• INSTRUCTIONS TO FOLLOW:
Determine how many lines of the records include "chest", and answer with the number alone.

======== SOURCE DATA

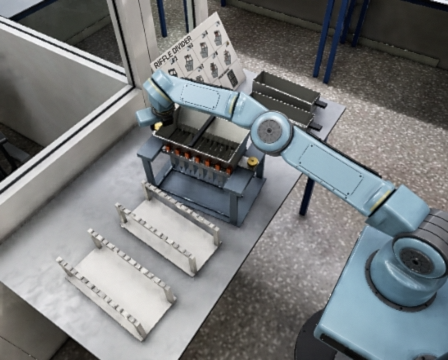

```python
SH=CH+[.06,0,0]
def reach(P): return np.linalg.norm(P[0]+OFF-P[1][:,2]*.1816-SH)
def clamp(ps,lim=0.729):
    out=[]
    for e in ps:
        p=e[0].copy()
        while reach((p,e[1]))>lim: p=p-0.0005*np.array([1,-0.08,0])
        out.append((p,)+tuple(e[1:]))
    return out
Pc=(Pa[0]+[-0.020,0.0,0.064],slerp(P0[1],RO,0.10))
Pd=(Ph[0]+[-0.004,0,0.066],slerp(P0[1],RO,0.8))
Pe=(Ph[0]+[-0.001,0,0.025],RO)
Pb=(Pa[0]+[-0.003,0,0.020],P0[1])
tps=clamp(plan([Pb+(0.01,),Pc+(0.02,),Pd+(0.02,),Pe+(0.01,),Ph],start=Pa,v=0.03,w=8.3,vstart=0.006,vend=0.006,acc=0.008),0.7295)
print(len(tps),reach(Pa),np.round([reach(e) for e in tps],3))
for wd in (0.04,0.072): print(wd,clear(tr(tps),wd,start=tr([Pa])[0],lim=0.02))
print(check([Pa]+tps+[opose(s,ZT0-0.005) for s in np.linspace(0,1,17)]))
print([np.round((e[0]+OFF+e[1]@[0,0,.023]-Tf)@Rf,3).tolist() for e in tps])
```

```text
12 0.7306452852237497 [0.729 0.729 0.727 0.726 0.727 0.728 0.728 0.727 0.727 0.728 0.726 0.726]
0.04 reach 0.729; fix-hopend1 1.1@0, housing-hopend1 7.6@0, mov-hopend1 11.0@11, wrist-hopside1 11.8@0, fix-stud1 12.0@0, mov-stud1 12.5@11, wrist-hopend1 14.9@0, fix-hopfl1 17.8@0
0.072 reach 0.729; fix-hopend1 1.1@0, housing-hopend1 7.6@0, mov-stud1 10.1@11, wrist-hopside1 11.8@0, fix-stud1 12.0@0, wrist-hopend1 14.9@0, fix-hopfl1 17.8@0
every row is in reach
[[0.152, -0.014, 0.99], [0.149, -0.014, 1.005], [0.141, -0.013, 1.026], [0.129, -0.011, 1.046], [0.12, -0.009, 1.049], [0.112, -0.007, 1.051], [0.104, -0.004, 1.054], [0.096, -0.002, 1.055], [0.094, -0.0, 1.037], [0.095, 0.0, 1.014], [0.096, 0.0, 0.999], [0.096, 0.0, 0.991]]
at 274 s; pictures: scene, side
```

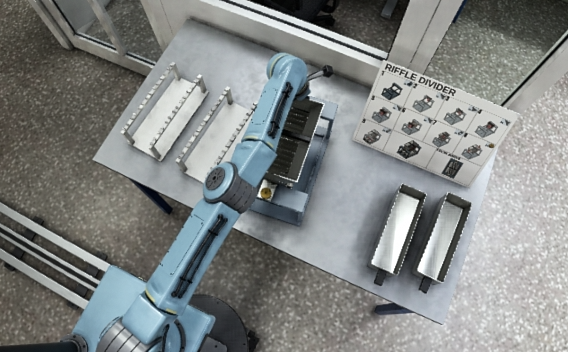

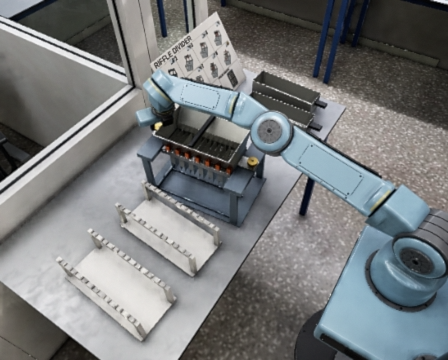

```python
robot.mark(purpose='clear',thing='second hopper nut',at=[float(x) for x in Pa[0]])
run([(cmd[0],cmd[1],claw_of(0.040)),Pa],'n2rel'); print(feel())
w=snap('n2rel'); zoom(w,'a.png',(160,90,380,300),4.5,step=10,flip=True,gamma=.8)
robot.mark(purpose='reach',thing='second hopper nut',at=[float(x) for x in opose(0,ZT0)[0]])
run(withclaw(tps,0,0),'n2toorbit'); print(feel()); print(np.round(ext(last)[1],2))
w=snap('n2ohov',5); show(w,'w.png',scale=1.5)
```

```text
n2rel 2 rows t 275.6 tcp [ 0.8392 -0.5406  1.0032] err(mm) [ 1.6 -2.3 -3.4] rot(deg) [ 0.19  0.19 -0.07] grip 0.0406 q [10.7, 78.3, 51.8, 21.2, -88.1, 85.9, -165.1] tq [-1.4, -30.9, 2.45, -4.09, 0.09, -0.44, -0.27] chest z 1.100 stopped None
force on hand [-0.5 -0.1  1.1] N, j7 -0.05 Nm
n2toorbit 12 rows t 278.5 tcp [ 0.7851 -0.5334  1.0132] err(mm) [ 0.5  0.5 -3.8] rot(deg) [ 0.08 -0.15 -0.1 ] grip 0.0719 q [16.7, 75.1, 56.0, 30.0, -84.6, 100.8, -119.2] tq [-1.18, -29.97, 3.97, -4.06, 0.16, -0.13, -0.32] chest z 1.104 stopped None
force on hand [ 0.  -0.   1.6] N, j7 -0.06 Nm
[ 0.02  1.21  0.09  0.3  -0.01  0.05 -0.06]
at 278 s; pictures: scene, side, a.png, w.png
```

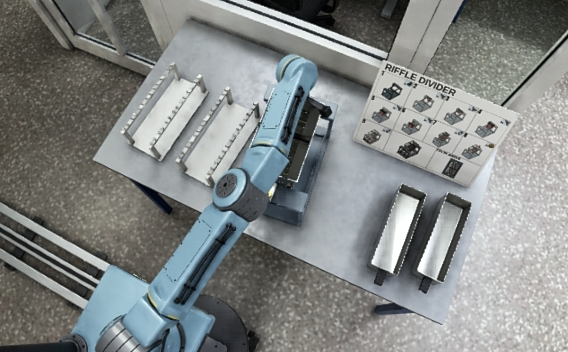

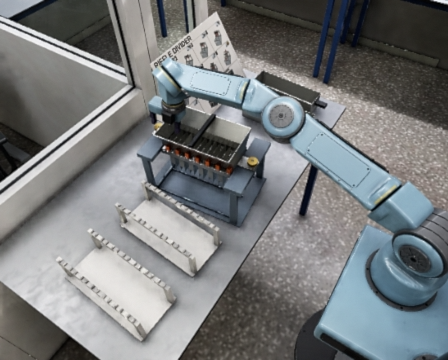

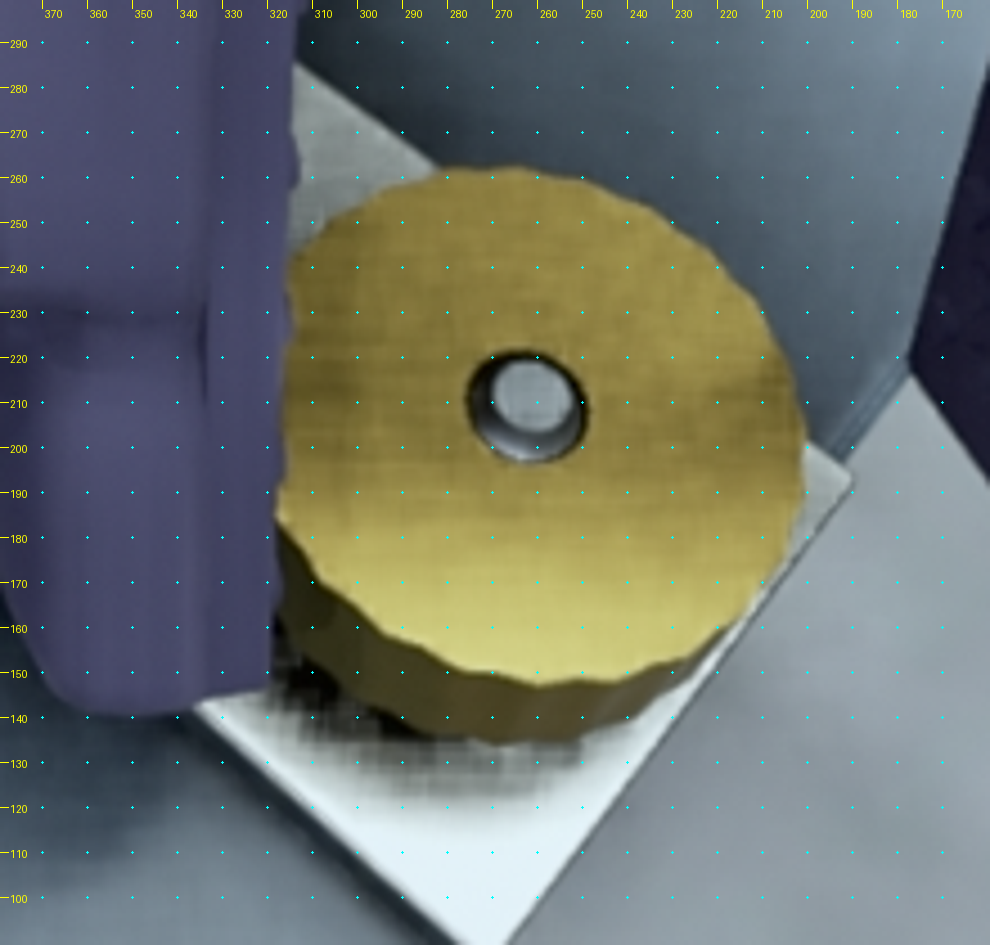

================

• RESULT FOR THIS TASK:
2